Just over a year ago, beer maker AB InBev announced its plan to achieve “net zero” emissions by 2040.
By 2025, the company aims to source all of its purchased electricity from renewable sources and reduce Scopes 1 and 2 emissions by 35%. It also plans to reduce emissions “across the value chain” by 25%.
AB InBev noted the following progress in its latest ESG report:
- 28.63% reduction in Scopes 1 and 2 GHG emissions vs. 2017 baseline
- 13.58% reduction in Scopes 1, 2 and 3 GHG emissions vs. 2017 baseline
- 39.9% renewable electricity operational
- 81.4% renewable electricity contracted
- Absolute emissions “increased as purchases and distribution reactivated amidst economic recovery from the pandemic.” Packaging and cooling were the main drivers for this.
- Agriculture accounts for 12.5% of AB InBev’s emissions.
Like other agrifood corporates with sustainability commitments, regenerative agriculture is an important tool for reaching net zero.
And while its critical to corporate net zero strategies, Nicholas Mylet, global manager of sustainability at AB InBev, tells AFN that regenerative ag is about so much more than reducing emissions. “For AB InBev, the benefits of water availability, water quality and biodiversity are just as important.”
“What’s great about a net zero ambition is that it’s longer term and sets a Northstar,” he adds. “But we also need ambitious short-term goals to address what’s relevant to the value chain today.”
Many of those goals are part of the company’s regen ag initiatives, which AB InBev has been conducting for the last several years with the farmers that grow the barley for its beers.
Defining ‘regenerative agriculture’
“Across the diversity of our sourcing regions, there’s not a single set of practices to improve soil health,” says Mylet. “We developed an approach that could reflect that complexity.”
AB InBev works with more than 20,000 growers across 13 countries to produce malt-barley for its beers.

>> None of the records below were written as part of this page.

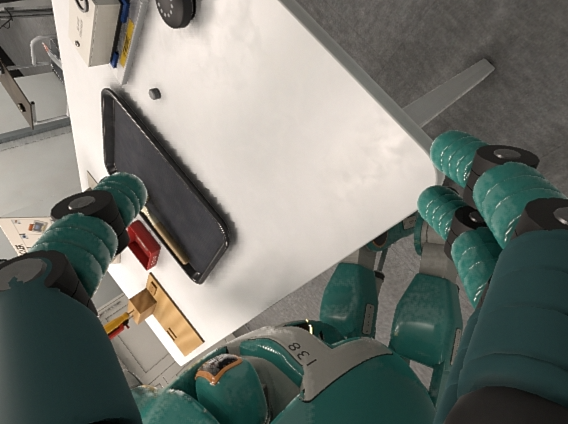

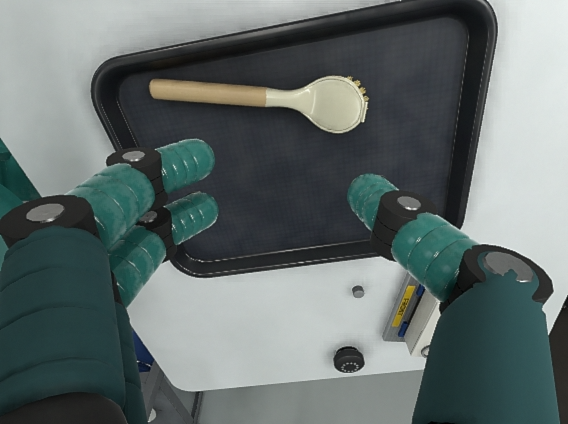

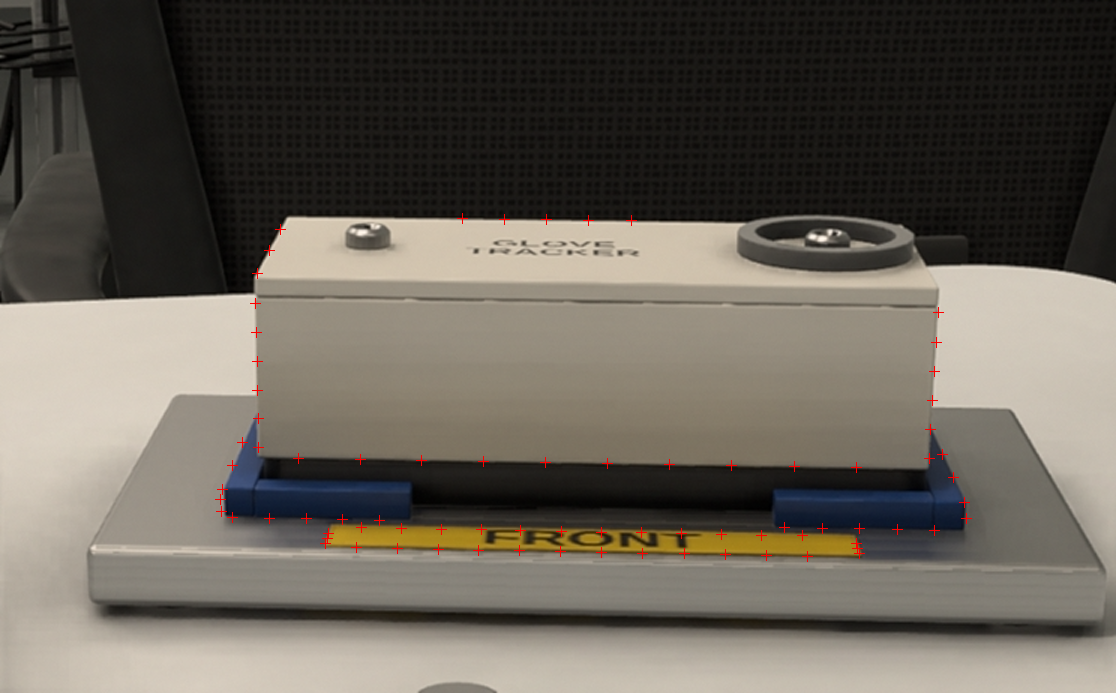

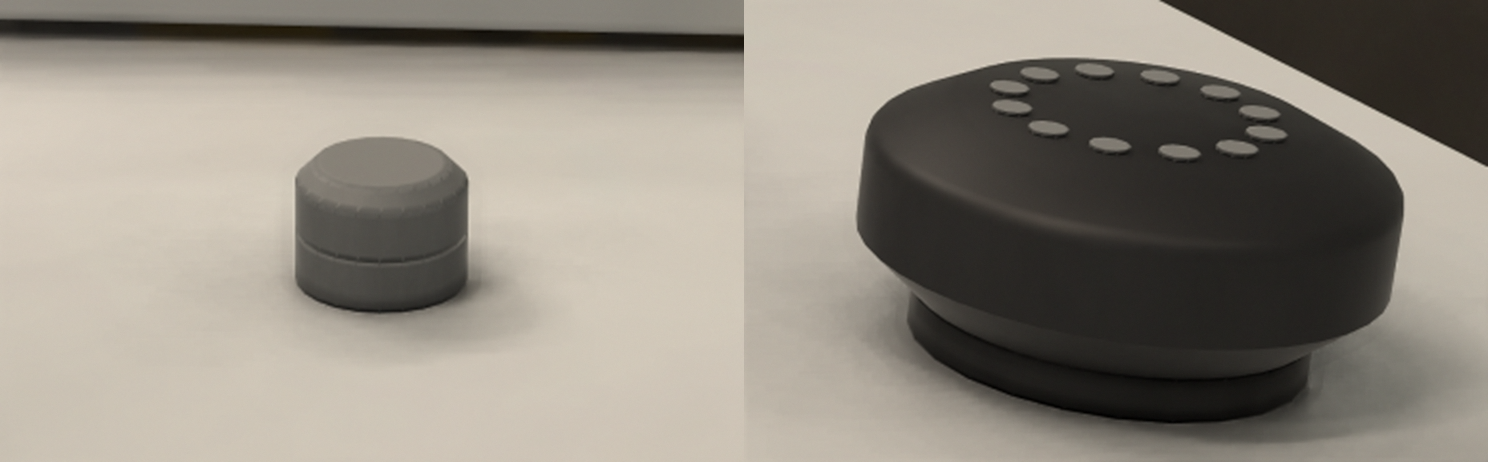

Different geographic regions present different challenges when it comes to transitioning these growers to regen ag practices.
Mylet offers a few examples of this diversity of challenges. In South Africa for example, there might be the need to maximize water holding capacity in the soil as a result of years of drought or unexpected weather patterns.
In North Dakota, or in Altiplano, Mexico, soil erosion might be the biggest challenge. In more tropical areas, there could be incidence of fungal matter that affects the quality of the raw materials.
Towards healthier soils
AB InBev highlights these challenges in its framework for soil health, developed in partnership with the Nature Conservancy: “AB InBev recognizes there is no “one-size-fits-all” approach to improving soil health across the wide range of soil conditions, technical capacities, and external pressures that define the realities of farmers around the globe.”
The framework is a way to address that variety of challenges. It includes the five principles of soil health as well as a range of practices within those principles the company can match with different regions.
The company has not yet publicly disclosed how many acres it farms regeneratively. Speaking to the progress of the soil health framework, Mylet says, “We are focusing on getting this framework established across all of our direct sourcing regions to identify the right initiatives and approach, for which measurement will be a critical element.”
The Trusted Advisor partnership
One recent initiative Mylet highlights is the Trusted Advisor Partnership with North Dakota State University (NDSU) and the Sustainable Food Lab.
AB InBev is one of several companies involved with the project, which provides a network of independent farmer advisory services to help US farmers transition to regenerative ag. Other agrifood corporates include PepsiCo, King Arthur Baking, and Unilever. Walmart Foundation provided a $1.6 million grant to the Sustainable Food Lab.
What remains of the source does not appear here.